We enriched for peptide-specific antibodies against the furin cleavage, ligand-binding, and receptor-binding regions and demonstrated that these antibodies are capable of in vitro neutralization. The neutralizing activity in the un-retained samples is likely due to either low level of antibodies directed against these three regions which were not removed by absorption or to antibodies specific for other peptides since these antibodies account for only three of the antigenic regions identified in the high responders.
Surprisingly, we found that while the antibodies directed to the furin cleavage site mediated the best protection in vitro, the receptor-binding site antibodies resulted in the most robust protection in vivo, despite their apparently equivalent affinity. This may be due in part to rapid furin cleavage and binding of LF to PA before the epitope-specific antibody can bind its target. Pre-incubation of PA with the anti-furin cleavage site antibody probably decreases toxin activity, but this scenario is unlikely to occur naturally. The receptor binding antibody, however, would be able to bind the cellular receptors before the toxin was administered and could result in decreased toxin activity. This is consistent with a previous report showing that monoclonal antibodies to the receptor binding region have neutralizing activity [25
]. Thus, we have demonstrated that epitope-specific antibodies derived from AVA vaccinated individuals can provide protection against lethal toxin challenge.

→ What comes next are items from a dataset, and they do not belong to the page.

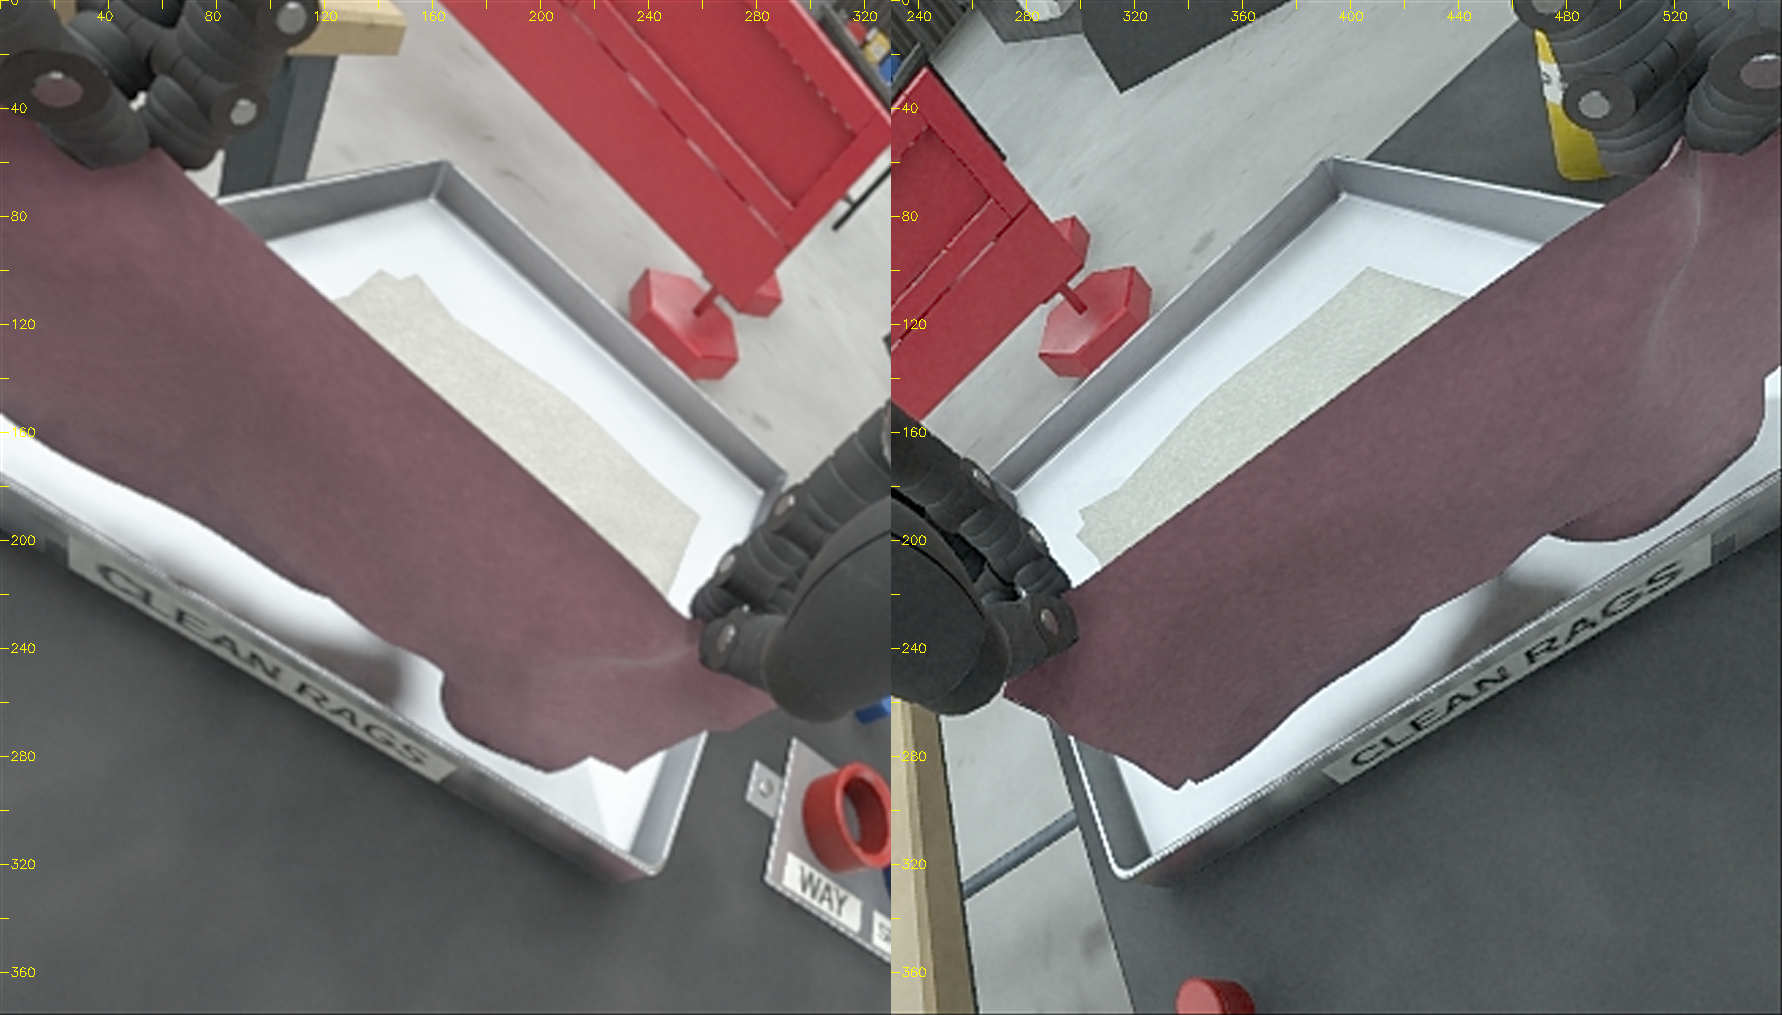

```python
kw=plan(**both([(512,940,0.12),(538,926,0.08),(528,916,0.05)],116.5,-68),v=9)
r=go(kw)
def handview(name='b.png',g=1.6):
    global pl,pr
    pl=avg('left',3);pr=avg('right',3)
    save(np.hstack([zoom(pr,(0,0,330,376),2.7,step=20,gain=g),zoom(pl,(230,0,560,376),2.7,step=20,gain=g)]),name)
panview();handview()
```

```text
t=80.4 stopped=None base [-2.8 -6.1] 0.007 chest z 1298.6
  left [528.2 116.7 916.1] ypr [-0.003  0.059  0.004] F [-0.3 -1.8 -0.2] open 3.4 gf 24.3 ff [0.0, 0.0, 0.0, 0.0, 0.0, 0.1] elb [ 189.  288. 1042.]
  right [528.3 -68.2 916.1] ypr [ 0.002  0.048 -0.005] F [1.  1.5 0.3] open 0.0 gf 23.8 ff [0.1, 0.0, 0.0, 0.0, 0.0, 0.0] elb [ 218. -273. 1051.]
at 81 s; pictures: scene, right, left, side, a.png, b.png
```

This is the first report to perform a systematic characterization of the humoral fine-specificity response following human AVA vaccination. We demonstrate that select peptide-specific antibodies enriched from the sera of vaccinated individuals can provide in vivo protection against lethal toxin challenge. The new anthrax vaccination schedule based on quantitative levels of anti-PA following doses may need to be evaluated in the context of antibody specificities that are functionally effective in LT neutralization and critical to survival from challenge. Additionally, the data presented suggest that it may be feasible to create a limited number of monoclonal mixtures that can provide highly effective passive immunity in a post exposure scenario.